Pan Afr Med J. 2018 Apr 23;29:222. doi: 10.11604/pamj.2018.29.222.14297. eCollection 2018.
After birth, remnants of pupillary membrane which constitute the vascular supply to the crystalline lens can persist. These are contiguous to the iris collarette causing possible deprivation amblyopia by obstructing the pupillary area. We here report the case of a 4-year-old child, born to consanguineous parents, presenting with bilateral persistent pupillary membrane associated with high myopia. Clinical examination showed bilateral remnants of pupillary membrane, intact iris sphincter and diffuse chorioretinal atrophy in the fundus of eye . Visual acuity was difficult to assess. On the other hand, refraction test showed high myopia RE -10.75 (-3.25, 29°) LE -10 (-0.75, 180°). Treatment of bilateral persistent pupillary membrane is based on mydriatic agents, surgical excision or laser destruction. We opted for the use of mydriatic agents with total optical correction and amblyopia treatment.

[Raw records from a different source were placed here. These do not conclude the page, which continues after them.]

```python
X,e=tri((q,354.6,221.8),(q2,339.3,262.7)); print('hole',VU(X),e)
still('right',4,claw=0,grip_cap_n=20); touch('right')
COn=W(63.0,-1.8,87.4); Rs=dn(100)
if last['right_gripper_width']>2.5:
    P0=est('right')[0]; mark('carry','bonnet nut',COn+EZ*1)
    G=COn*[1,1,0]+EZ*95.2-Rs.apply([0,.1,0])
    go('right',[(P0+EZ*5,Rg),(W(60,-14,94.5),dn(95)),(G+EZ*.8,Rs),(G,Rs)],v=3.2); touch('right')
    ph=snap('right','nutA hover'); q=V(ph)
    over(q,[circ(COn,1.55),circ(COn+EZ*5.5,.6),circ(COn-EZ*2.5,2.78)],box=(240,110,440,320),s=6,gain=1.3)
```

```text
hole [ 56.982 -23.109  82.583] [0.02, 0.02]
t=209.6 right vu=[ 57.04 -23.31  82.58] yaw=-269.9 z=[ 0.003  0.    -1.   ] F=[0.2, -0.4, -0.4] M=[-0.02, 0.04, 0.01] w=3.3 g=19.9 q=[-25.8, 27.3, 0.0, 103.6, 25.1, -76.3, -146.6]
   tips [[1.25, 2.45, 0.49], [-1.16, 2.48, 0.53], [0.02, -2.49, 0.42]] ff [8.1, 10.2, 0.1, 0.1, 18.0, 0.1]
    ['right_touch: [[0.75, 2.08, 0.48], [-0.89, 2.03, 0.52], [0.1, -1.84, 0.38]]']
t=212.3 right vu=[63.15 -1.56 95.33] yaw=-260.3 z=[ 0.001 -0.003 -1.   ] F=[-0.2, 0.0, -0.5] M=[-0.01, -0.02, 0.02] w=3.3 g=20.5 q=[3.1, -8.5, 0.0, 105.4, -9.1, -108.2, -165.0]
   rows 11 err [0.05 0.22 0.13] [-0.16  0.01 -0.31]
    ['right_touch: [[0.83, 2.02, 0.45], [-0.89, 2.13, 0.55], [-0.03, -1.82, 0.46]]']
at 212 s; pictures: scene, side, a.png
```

出生后,构成晶状体血管供应的瞳孔膜残余可能会持续存在。这些残余与虹膜小环相邻,可能通过阻塞瞳孔区域导致剥夺性弱视。我们在此报告一例4岁儿童,其父母为近亲结婚,患有双侧持续性瞳孔膜并伴有高度近视。临床检查显示双侧瞳孔膜残余、虹膜括约肌完整以及眼底弥漫性脉络膜视网膜萎缩。视力难以评估。另一方面,验光检查显示右眼高度近视-10.75(-3.25,29°),左眼-10(-0.75,180°)。双侧持续性瞳孔膜的治疗基于散瞳剂、手术切除或激光破坏。我们选择使用散瞳剂并进行完全光学矫正和弱视治疗。